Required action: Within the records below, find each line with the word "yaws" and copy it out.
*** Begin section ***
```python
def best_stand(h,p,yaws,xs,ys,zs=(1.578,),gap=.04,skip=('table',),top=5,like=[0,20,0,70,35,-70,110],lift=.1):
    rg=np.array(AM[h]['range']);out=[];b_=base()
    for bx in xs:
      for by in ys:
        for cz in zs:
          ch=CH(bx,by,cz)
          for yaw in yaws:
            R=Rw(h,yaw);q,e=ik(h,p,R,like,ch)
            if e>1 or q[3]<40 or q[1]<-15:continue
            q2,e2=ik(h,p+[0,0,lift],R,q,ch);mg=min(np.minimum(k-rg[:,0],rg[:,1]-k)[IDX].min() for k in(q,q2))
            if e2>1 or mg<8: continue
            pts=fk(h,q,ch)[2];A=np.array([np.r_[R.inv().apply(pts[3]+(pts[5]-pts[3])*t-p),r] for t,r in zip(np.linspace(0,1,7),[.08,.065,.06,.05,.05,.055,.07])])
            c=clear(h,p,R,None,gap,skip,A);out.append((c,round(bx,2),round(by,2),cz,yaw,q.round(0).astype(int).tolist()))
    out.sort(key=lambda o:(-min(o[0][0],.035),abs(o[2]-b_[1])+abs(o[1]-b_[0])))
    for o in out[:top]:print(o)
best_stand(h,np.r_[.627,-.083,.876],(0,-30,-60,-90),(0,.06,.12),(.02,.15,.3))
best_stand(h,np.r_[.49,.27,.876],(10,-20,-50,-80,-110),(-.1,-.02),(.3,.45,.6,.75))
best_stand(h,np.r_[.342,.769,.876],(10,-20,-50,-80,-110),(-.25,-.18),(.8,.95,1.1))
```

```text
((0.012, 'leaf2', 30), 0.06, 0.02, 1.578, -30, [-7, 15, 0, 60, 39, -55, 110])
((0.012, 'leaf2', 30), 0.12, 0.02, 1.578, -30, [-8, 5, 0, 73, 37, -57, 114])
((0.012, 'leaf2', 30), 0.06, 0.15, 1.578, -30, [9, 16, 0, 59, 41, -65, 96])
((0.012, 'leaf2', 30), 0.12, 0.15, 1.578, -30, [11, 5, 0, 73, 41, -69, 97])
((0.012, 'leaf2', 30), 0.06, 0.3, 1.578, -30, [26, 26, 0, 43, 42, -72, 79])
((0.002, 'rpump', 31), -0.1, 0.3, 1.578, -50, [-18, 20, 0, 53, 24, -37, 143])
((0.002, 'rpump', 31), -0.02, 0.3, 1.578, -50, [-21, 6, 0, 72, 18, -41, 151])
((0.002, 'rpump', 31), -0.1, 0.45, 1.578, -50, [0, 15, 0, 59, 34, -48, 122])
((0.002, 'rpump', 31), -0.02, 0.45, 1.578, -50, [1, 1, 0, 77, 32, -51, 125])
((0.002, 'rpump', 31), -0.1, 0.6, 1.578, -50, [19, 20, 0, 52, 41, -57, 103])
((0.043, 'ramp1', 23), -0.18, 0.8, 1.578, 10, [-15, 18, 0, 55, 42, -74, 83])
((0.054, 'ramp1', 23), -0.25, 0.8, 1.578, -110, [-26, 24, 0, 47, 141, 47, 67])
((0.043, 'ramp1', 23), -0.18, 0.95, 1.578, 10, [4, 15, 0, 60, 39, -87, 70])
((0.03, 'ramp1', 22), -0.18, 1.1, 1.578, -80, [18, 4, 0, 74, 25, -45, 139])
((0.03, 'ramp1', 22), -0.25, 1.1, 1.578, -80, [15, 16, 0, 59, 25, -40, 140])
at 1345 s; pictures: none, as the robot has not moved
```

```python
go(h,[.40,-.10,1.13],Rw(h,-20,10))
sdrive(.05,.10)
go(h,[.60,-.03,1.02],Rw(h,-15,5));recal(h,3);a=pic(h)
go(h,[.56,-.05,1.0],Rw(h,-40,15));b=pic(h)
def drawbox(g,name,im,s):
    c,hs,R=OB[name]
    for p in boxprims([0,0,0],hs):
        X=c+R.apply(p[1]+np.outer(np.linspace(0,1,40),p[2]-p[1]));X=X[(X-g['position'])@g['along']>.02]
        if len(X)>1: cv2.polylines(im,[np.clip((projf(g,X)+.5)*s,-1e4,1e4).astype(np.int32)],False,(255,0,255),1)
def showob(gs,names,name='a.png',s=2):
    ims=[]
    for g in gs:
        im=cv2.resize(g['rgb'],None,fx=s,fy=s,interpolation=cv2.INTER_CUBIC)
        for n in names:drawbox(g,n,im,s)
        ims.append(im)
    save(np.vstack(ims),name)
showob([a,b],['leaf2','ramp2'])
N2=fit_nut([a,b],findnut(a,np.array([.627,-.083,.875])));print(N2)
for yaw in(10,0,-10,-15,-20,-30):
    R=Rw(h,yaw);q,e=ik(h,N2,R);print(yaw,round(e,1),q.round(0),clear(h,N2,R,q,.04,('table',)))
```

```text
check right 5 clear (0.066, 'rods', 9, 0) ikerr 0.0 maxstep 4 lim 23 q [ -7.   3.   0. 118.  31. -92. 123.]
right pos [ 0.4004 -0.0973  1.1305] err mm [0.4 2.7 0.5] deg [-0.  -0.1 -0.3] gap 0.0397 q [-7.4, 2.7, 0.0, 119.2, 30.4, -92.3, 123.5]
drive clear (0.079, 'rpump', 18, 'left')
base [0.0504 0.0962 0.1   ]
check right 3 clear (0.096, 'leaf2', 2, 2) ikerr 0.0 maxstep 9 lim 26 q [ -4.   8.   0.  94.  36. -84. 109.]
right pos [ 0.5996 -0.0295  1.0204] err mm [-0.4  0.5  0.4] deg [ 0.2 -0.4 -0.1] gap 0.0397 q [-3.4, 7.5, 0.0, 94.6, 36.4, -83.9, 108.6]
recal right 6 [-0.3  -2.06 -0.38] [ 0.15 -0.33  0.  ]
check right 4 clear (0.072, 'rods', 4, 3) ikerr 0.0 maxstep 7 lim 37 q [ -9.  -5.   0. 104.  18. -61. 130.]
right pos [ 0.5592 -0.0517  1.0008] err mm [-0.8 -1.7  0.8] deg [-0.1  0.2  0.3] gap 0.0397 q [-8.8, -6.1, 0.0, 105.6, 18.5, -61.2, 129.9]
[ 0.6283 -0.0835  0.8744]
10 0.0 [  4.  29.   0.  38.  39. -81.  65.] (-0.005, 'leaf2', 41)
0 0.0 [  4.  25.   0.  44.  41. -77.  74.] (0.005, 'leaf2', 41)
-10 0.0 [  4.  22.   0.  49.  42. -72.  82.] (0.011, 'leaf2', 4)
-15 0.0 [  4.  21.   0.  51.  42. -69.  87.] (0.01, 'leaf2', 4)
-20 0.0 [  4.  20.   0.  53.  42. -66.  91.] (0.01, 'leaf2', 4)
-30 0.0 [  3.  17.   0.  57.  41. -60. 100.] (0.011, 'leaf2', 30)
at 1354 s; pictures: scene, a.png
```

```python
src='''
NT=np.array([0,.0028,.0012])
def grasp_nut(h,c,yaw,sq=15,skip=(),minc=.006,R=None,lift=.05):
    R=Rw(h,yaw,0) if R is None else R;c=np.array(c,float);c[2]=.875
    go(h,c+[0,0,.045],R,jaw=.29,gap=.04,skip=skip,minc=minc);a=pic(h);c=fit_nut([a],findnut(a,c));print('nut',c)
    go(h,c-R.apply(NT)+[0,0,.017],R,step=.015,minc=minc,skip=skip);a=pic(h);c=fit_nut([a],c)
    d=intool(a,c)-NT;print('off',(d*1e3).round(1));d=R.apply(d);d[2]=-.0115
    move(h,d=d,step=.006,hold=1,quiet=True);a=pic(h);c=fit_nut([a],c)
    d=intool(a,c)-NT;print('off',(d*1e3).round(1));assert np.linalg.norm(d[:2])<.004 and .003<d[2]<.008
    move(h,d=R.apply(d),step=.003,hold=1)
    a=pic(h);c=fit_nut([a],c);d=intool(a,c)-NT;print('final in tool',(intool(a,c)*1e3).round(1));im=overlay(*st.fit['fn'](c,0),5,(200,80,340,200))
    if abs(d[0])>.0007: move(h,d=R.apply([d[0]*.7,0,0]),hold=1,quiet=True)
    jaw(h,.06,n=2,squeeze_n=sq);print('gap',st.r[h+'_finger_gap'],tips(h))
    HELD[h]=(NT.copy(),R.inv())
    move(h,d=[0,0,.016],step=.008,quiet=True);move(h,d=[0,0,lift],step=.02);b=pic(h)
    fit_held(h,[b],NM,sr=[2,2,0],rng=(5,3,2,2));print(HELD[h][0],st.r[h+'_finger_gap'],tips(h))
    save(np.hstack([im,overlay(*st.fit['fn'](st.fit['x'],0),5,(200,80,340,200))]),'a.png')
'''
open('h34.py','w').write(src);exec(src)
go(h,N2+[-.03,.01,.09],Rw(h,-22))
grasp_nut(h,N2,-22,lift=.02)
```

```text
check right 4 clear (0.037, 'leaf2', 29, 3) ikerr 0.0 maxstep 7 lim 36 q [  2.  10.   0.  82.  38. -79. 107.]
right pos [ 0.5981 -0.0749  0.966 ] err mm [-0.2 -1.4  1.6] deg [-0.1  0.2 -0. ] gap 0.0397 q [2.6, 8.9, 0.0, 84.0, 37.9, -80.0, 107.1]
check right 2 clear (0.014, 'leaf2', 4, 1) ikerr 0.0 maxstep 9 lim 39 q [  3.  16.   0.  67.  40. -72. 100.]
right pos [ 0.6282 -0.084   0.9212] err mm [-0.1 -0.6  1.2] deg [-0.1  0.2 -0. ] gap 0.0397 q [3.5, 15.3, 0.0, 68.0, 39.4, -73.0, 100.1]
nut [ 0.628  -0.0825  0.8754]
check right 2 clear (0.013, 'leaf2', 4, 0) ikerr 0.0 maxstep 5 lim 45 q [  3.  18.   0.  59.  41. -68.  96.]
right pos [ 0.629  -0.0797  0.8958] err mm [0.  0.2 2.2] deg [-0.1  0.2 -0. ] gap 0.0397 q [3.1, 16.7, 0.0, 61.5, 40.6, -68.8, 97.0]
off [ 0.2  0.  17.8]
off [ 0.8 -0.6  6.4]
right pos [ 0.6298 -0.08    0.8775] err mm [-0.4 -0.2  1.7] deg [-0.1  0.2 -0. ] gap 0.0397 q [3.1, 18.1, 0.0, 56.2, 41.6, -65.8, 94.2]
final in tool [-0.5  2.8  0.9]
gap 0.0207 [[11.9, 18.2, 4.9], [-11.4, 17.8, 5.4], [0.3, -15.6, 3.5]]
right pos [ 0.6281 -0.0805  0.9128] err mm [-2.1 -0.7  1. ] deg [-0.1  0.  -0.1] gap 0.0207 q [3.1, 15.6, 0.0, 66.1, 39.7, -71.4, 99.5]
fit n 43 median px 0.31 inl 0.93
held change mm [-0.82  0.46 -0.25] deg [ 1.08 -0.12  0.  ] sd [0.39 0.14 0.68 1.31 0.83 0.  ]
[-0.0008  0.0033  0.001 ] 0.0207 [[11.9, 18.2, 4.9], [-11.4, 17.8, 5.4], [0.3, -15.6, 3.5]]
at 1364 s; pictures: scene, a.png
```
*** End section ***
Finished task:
def best_stand(h,p,yaws,xs,ys,zs=(1.578,),gap=.04,skip=('table',),top=5,like=[0,20,0,70,35,-70,110],lift=.1):
          for yaw in yaws:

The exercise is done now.